Written by 7:01 pm News

New Contract Provides New Opportunities for Camel Van

As a school located just outside Boston, Providence and New York City, as well as numerous other smaller, yet just as exciting cities, Connecticut College does all that it can for its students to ensure that we can experience everything that New England has to offer. This is why the College offers the Camel Van, a free shuttle service that makes stops at locations such as Crystal Mall, Target, Wal-Mart and the Waterford Regal Cinemas. However, at the end of this school year the current contract Connecticut College has with Legends and Alumni Limousine, the company operating the service, will expire. In response, the College recently began the process of looking for a new company to continue running the shuttle into 2014-2015.

The future of the Camel Van’s contract is an issue being handled by the Student Life Advisory Committee, a group of student leaders and staff co-chaired by Scott McEver, Director of Student Engagement and Leadership Education, and Ted-Steinberg ’16, vice-president of the student body. McEver explained that, though the College had a good experience working with Legends, “there’s nothing that binds us to Legends.” The committee is interested in gauging the students’ input on the Van.

Not only does Legends run the Camel Van, but they’re also the company used for discounted student rides to local airports and train stations before Thanksgiving, winter, spring and summer breaks. McEver explained that these discounted prices will most likely be factored into the new contract, as these rides are popular amongst students who need to do more traveling in order to get home for breaks.

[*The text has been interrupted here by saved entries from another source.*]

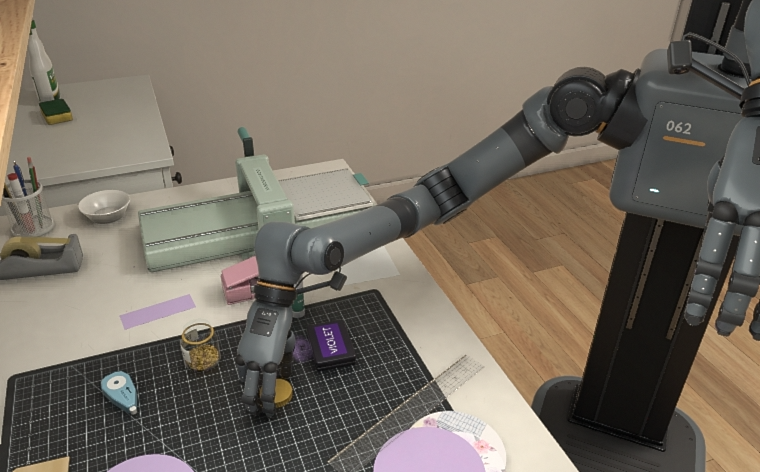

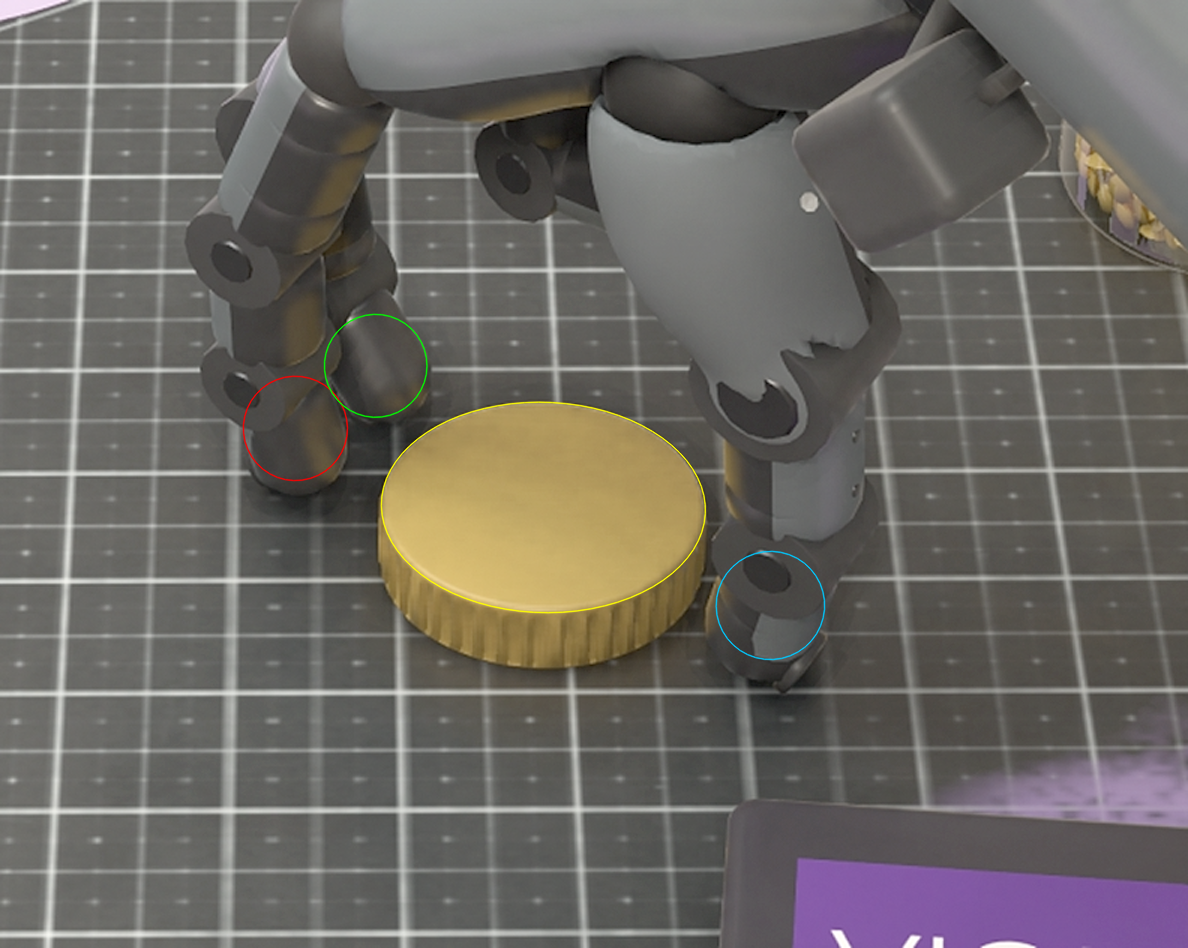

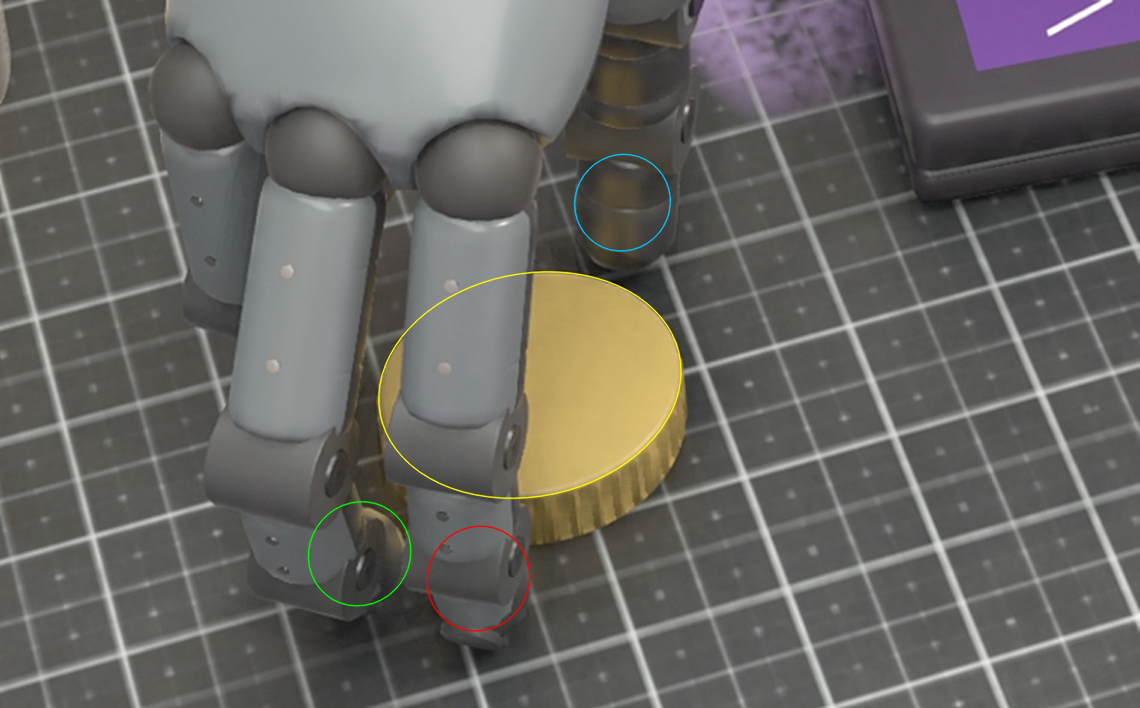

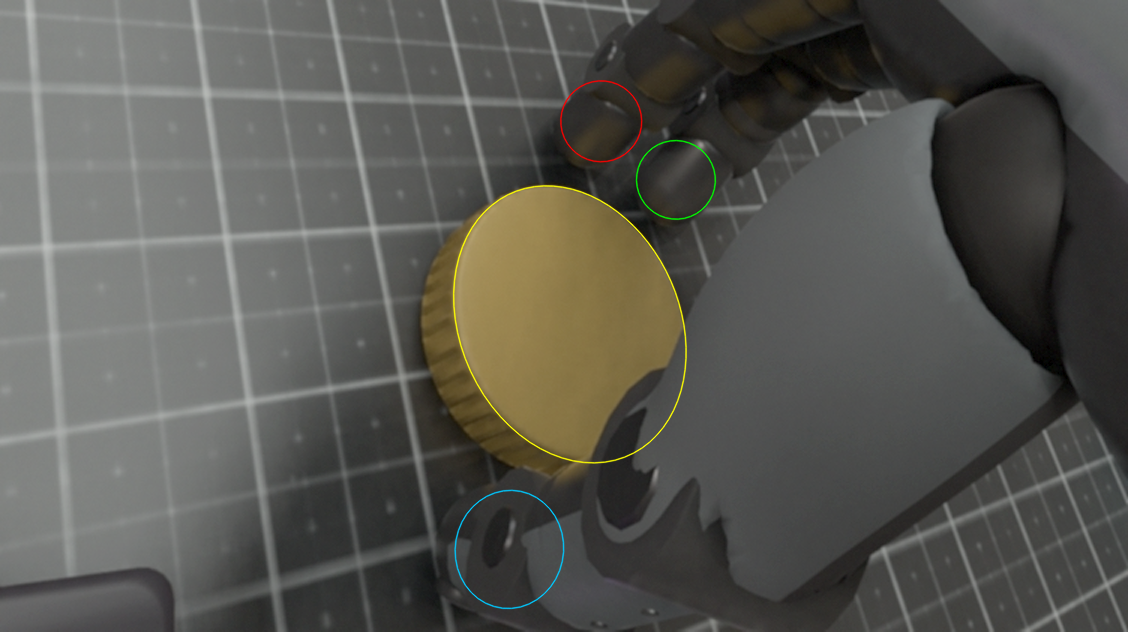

Steinberg, too, has a lot of stock in student input on the issue at hand, although for a different vein of reasoning. A self-proclaimed government nerd, Steinberg has identified in the Camel Van a spotlight opportunity for the SGA to show it’s worth and fluid ability to translate the wants of the student body into realities. “The students here have serious ownership in the process of improving student life. This is one of those moments which is really exciting for SGA,” said Steinberg. “We can make the Camel Van anything we need it to be.”

The possibility of reviewing the Camel Van arose in response to the ever-present campus murmurs of discontent with the service. It has become notorious for it’s unreliability, at times comically so. “We’ve all experienced problems with the Camel Van before,” said Kristina Harrold ’16. “Everybody groans about it.” When students are finding the Camel Van unreliable, it is helpful to communicate with the SGA or SELE, instead of waiting for problems to slowly come in. “We don’t know about [issues] when they happen,” said McEver.

The history of the Camel Van begins the early ‘90s, as a service based upon paid-student drivers using college owned cars. Eventually, the drivers transformed into part-time workers rather than students, though the cars were still college-owned. McEver explained that these different formats of the Camel Van “didn’t always serve us the best.” This year marks the third year that the Camel Van program has been outsourced.

The contract with Legends will expire at the end of the school year, and already requests for proposals for quotes have been sent out to a number of different local and regional companies, so the committee will have a pool of options from which to take the best bid. McEver and Steinberg both hope the future service will include some form of GPS students can use to locate the Camel Van as they wait to be picked up. “We have a lot of suggestions to work with right now, and have been receiving extremely helpful support from outside faculty, like Victor Arcelus and CC Curtis,” said Steinberg.

Steinberg outlined what an ideal model for the future Camel Van service might look like: “It should be more reliable, the GPS tracking will help with that, and circuit more often. It should have an extra stop in South and a great route built around the desires of the student body. We need to table and poll the student input, so the Camel Van satisfies the wide range of requested locations.”

McEver said that, besides being budget-friendly, the new contract will hopefully include one, if not two, of the vans being wheelchair accessible, ensure the reliability of the employees and an outline for the proposed GPS system.

SGA is earnestly looking for solutions to re-integrate the shuttle service into the community, understanding that part of the problem is that the outsourced service feels like an experience disconnected from the college. “The Van doesn’t even have our logo on it,” explained Steinberg, “People don’t feel familiar with it.” Finding the schedule for the service has never been too clear either. “The fact that nobody knows when it runs is a problem. The van should be a bigger aspect of our student life.”

Steinberg is optimistic of the Camel Van’s future, and reflected the potential the Camel Van has to be really valuable to the college community. A more travelled and comfortable shuttle service will improve quality of campus life as well as open up the college’s relationship to New London.